The nofollow. If you cloak the nofollow, that means some visitors who have a plugin to cause nofollow'ed links to show in a different color, might give you back a link thinking that your link to them passes juice along, when in fact it doesn't. That can be considered deceptive.

Of course, Google can't say that outright, because it would be like saying it is legitimate for people to give out links based on whether a link to you is nofollowed or not, that is, for reasons that are related to SE's rather than for "natural" reasons.

OTOH, they can argue that using that plugin, you can judge if a site is using nofollow in a so called "legitimate" manner, and is therefore "worthy" of linking to, or if a site is using it for SEO purposes to gain links in an unfair manner.

The truth is, cloaking nofollow's is a big bug for the principle of nofollow IMO, because you have no clue if a site is truly linking to you or not.

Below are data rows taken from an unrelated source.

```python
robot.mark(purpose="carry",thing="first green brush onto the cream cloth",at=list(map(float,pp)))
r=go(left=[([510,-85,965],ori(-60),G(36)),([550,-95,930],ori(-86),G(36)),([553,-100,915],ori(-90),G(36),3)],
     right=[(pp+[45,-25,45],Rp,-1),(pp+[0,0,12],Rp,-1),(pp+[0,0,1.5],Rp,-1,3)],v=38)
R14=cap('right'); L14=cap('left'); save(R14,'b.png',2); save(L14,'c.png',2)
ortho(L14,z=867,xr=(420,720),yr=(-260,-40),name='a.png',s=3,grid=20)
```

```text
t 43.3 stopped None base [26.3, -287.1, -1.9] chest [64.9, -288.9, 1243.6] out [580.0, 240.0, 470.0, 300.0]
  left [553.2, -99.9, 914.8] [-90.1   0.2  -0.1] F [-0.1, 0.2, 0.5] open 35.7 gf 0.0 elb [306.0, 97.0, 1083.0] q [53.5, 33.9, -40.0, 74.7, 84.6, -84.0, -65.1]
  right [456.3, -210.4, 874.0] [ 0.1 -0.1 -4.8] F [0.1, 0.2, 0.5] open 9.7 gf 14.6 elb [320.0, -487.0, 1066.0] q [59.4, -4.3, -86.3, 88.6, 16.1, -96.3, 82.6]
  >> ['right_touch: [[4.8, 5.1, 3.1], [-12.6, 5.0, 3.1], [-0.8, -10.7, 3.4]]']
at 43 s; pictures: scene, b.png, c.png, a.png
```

I think we should debate this nofollow cloaking topic more vigorously. (maybe we have, but I check out Front Page stories religiously, and miss 99.99% of the others, so I haven't seen it talked about...)

Now how about cloaking NOARCHIVE. Seems silly to call that deceptive, since you can easily tell that a site is NOARCHIVE'd if the SE's don't cache your pages.

Lord Majestic

11:44 am on Jul 7, 2008 (gmt 0)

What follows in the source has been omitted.